Curriculum of

Michele Paternuosto

 

 

Michele Paternuosto

 

 

Born in 1943 in Toro, in the Southern Italian region of Molise, he starts his artistic journey at age 15 in Campobasso, Molise, where he receives his vocational training from two Master Painters, Angelo Fratipietro e Nicola Rago. In the early 60’s he works  in Germany, Rome and Canada. He eventually returns to Rome, where he now has his own studio a few steps away from the Colosseum.
Over his long artistic career, Master Painter Paternuosto makes skilled use of different types of painting techniques. These include the fascinating encaustic and other less known ancient techniques such as scagliola - an art form dating back  to the Renaissance, but nowadays not widely used, which he used to create works of high artistic quality and rare beauty - Pompeian fresco and art restoration techniques.
Paternuosto’s works can be found both abroad and in Italy, especially in Rome inside  museums, churches, patrician houses and in the homes of well-known Italian political and artistic personalities.
It’s during the 70’s, however, that he focuses his research on encaustic painting,  an art form he remembers from childhood: he was only a child when his father first took him on a trip to the archaeological site of Pompeii and showed him ancient wall paintings done with an ancient technique. He was so fascinated by those paintings, that he swore his father he would try to reproduce that same technique when he would grow up.
Paternuosto’s first encaustic paintings date back to the 80’s. In 1986 he organizes a solo exhibition in one of Rome's most charming areas: Trastevere.
 


 

 

 

 

MY LUCKY JOURNEY TOWARDS ENCAUSTIC

My lucky journey towards encaustic begins in the Southern Italian region of Molise.

Under the guidance of my first two art teachers, I acquire direct knowledge of painting materials and tools:

I learn how to formulate primers (fatty and lean tints), to prepare plasters and paints with resins, oils and ceruse, as a preliminary step to the preparation and use of binders.
I learn how to make specific brushes using hog bristles or snipe feathers, stencils for repetitive designs, whips (made with ditch reed tops) to mottle walls to give them a faux wood or faux marble appearance.

I learn how to modify a pigment’s tone by using fire, the technique used to obtain some variants of the yellow Siena marble often used inside churches.

I learn how to install false ceilings by building a wooden framework on which to nail canvas or glue plain wallpapers, a perfect solution to level ceilings, ensure a fair insulation and have a nice decoration at the same time.
Binder: the ingredient which adheres the pigment particles to the support - it’s necessary for almost all painting techniques.
Nowadays, people go to fine arts shops to purchase ready-made colors, but they are completely unaware of the binders’ composition.
My masters, be it for economic or technical reasons, used to go to the grocery store to buy the necessary ingredients to prepare a good binder which suited their needs.

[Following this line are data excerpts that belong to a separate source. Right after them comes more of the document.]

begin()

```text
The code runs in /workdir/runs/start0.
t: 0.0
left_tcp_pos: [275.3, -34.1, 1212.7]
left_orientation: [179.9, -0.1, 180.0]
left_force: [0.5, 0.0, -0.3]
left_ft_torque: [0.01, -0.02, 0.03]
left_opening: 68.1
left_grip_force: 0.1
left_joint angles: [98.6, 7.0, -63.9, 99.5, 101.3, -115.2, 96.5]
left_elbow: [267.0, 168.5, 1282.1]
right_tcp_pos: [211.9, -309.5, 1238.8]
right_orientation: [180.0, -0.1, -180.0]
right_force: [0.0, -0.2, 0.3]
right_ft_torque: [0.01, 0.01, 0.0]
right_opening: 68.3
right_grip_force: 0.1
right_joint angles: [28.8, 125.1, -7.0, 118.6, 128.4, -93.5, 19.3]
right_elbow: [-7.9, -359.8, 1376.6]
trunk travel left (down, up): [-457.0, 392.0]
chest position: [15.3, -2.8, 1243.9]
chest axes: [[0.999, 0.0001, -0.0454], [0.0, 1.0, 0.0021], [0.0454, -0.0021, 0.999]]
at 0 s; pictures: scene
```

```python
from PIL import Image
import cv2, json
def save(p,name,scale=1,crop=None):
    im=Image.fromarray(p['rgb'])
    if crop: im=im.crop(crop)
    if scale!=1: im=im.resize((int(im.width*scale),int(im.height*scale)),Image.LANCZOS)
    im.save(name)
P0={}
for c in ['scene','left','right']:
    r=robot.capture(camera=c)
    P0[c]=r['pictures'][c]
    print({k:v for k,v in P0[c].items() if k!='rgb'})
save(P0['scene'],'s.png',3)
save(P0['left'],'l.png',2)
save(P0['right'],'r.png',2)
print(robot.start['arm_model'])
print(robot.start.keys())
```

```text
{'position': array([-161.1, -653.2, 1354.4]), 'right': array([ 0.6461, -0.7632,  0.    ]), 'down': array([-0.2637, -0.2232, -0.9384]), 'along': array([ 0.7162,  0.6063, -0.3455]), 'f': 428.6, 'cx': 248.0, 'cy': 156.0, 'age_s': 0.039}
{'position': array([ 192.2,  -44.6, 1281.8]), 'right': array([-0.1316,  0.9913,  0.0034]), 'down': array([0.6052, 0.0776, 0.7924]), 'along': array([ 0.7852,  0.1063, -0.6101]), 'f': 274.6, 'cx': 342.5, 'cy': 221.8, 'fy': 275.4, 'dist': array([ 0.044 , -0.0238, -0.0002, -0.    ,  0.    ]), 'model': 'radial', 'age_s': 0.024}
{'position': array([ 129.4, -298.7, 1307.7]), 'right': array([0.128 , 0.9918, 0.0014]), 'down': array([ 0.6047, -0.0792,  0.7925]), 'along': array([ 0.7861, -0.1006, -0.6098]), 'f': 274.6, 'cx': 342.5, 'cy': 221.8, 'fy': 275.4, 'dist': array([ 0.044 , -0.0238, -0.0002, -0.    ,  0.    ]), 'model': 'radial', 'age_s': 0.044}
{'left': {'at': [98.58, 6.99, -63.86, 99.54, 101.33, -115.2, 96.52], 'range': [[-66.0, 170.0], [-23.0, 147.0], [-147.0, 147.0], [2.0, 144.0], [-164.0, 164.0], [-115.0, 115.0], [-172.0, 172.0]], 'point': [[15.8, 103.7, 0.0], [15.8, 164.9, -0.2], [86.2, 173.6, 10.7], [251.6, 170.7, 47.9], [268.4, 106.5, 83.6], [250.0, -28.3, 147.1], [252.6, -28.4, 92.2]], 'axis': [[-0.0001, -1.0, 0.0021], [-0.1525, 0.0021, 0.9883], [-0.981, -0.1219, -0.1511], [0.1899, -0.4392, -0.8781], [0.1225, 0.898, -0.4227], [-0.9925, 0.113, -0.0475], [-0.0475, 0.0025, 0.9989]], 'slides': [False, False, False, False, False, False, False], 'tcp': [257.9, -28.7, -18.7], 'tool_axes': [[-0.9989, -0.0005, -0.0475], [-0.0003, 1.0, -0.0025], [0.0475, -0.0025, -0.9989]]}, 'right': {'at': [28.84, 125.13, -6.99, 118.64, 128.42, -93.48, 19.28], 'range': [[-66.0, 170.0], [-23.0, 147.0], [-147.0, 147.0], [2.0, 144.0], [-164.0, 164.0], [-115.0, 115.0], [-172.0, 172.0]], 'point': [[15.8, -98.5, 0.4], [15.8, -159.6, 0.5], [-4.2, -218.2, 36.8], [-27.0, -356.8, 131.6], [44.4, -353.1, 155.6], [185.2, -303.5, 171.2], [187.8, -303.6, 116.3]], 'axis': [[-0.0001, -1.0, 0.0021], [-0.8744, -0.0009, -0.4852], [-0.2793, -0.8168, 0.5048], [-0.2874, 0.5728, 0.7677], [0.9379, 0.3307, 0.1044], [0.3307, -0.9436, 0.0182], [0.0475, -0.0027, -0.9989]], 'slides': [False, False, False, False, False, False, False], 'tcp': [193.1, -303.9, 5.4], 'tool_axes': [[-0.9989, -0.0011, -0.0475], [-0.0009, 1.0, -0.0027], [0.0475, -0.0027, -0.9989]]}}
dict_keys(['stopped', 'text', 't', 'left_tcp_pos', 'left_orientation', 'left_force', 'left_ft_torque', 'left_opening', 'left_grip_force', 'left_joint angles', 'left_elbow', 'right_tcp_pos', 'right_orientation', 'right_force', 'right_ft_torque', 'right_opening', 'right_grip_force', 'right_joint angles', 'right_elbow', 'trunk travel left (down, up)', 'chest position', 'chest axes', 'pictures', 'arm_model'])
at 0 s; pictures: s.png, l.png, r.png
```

Those ingredients were more or less the following: eggs, jelly (fish glue)  soap, milk, garlic, corn meal and rice flour, starch, vinegar, spirits of wine, olive or walnut oil, alum, wax, colophony (Greek pitch) talcum, etc.

In my opinion, all these seemingly simple ingredients make for extraordinary binders.
Today, after the early sound training I received from my old masters, on both a technical and artistic level, thanks to the help of my brother Luciano (painter and restorer) and my two daughters Diana (restorer) and Sabina (painter), and building on my direct knowledge of painting materials, my lucky journey towards encaustic begins.